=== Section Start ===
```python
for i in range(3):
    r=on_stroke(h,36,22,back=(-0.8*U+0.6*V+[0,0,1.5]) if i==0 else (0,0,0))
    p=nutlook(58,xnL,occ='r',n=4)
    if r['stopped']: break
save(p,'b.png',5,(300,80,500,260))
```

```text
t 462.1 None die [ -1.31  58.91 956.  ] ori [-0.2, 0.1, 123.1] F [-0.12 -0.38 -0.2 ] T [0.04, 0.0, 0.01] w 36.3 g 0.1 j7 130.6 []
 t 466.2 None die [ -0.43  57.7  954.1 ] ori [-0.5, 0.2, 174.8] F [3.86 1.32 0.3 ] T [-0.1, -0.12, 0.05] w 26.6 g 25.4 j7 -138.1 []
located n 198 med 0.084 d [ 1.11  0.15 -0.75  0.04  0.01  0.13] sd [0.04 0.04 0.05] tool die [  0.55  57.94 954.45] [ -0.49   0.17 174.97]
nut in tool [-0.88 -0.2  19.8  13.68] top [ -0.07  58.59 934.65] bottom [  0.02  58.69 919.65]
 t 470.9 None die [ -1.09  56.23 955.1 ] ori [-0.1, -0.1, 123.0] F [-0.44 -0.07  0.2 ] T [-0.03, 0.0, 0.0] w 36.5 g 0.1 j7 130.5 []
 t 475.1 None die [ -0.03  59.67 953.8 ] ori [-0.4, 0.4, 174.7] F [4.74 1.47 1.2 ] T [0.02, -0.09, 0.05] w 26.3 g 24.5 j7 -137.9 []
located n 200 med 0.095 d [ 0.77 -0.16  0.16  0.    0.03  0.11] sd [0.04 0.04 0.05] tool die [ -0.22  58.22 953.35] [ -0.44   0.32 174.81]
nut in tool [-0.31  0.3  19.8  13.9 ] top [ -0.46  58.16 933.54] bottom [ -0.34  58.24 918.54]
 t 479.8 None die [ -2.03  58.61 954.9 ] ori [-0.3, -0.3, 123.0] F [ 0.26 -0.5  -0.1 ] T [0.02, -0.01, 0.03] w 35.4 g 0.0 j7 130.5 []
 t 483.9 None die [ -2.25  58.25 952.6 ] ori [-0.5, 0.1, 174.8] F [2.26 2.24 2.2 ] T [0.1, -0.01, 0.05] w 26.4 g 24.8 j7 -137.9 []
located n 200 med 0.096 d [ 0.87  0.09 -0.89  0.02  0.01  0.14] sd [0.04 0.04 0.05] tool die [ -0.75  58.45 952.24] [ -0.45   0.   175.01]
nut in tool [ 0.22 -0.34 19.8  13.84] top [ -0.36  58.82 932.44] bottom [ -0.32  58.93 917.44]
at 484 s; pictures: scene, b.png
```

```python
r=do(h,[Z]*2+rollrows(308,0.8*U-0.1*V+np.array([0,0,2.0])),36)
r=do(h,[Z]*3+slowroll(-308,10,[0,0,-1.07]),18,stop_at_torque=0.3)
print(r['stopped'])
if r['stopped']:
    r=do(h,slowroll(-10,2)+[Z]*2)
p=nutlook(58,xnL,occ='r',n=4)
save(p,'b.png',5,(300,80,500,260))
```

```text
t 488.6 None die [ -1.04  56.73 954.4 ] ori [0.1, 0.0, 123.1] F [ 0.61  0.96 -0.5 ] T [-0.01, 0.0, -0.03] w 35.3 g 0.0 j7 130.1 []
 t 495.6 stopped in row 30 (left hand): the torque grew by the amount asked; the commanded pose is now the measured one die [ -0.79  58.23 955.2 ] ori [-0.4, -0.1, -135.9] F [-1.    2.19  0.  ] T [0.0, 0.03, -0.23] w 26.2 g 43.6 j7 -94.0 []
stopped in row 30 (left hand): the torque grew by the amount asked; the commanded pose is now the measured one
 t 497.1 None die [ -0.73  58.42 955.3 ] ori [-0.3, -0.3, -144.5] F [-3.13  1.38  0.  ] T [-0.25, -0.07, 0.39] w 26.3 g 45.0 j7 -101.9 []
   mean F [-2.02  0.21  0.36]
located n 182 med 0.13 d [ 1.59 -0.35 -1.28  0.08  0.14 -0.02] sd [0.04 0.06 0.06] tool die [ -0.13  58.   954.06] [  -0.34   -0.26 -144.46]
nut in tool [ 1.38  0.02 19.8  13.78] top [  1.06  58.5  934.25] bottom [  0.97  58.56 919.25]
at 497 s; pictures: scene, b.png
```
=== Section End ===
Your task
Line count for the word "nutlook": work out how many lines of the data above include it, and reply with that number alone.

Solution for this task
2